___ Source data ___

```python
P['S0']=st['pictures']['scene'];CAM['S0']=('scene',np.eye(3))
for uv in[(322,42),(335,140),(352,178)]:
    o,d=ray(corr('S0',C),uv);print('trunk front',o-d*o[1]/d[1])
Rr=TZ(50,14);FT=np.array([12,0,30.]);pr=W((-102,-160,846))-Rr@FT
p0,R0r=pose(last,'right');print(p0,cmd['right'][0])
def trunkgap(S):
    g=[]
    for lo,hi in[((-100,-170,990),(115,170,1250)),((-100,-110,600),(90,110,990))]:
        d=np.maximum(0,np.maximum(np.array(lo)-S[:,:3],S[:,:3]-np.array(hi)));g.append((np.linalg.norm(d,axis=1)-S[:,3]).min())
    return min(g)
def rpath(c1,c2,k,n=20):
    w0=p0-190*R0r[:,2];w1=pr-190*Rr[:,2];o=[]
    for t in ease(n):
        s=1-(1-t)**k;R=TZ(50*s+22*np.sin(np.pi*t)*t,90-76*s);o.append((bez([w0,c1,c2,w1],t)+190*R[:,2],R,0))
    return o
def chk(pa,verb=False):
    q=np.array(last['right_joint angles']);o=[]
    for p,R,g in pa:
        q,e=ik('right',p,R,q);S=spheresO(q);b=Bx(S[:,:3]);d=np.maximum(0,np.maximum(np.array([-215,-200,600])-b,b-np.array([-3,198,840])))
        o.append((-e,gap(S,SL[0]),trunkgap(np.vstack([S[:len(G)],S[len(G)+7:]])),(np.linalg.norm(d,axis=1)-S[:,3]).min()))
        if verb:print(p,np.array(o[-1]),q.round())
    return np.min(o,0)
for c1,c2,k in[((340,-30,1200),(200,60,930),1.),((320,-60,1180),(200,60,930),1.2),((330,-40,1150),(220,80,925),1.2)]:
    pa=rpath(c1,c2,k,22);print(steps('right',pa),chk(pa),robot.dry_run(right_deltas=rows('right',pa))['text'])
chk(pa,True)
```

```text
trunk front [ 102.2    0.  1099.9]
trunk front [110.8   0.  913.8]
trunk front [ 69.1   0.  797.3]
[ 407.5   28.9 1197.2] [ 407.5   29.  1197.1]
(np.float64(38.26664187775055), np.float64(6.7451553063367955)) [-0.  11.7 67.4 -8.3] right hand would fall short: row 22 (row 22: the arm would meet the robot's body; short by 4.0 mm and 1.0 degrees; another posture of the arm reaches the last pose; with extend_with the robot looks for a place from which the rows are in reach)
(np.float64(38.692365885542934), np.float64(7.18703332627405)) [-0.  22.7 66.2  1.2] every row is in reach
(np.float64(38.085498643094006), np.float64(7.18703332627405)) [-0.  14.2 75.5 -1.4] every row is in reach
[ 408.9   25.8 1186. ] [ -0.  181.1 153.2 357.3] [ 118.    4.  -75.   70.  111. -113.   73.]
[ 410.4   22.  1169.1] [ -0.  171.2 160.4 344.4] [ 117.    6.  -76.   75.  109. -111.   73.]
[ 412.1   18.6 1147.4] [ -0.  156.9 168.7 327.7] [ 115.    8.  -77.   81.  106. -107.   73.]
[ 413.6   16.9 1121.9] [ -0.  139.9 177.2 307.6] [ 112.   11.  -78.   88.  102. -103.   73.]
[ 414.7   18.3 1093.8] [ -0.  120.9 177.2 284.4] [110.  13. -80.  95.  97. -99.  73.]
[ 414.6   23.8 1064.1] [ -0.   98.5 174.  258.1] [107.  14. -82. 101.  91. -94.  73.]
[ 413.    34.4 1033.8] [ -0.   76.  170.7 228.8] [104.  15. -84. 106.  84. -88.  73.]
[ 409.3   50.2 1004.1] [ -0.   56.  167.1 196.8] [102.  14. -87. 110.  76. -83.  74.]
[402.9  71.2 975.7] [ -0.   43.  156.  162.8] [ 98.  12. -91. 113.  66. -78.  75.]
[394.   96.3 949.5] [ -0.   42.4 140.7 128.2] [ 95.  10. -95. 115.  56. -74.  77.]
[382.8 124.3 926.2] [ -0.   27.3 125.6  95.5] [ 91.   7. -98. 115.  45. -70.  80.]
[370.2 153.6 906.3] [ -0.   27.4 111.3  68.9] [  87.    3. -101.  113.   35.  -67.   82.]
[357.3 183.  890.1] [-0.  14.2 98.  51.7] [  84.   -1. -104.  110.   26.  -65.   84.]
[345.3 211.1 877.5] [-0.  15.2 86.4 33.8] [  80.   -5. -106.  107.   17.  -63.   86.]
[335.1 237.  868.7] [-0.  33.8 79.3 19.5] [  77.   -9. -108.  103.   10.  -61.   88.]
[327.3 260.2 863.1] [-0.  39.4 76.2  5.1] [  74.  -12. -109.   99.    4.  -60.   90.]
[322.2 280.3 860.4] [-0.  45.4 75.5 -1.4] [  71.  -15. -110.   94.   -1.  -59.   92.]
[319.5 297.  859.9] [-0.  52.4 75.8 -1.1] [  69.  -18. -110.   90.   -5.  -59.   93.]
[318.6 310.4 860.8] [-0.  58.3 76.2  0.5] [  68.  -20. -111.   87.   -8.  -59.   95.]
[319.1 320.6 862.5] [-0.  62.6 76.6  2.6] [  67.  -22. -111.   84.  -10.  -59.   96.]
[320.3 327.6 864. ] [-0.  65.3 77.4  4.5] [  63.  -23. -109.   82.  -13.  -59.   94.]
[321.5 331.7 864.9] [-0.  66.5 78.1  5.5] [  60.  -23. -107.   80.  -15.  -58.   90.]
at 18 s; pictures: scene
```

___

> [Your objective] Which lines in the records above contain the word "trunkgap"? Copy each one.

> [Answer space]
def trunkgap(S):
        o.append((-e,gap(S,SL[0]),trunkgap(np.vstack([S[:len(G)],S[len(G)+7:]])),(np.linalg.norm(d,axis=1)-S[:,3]).min()))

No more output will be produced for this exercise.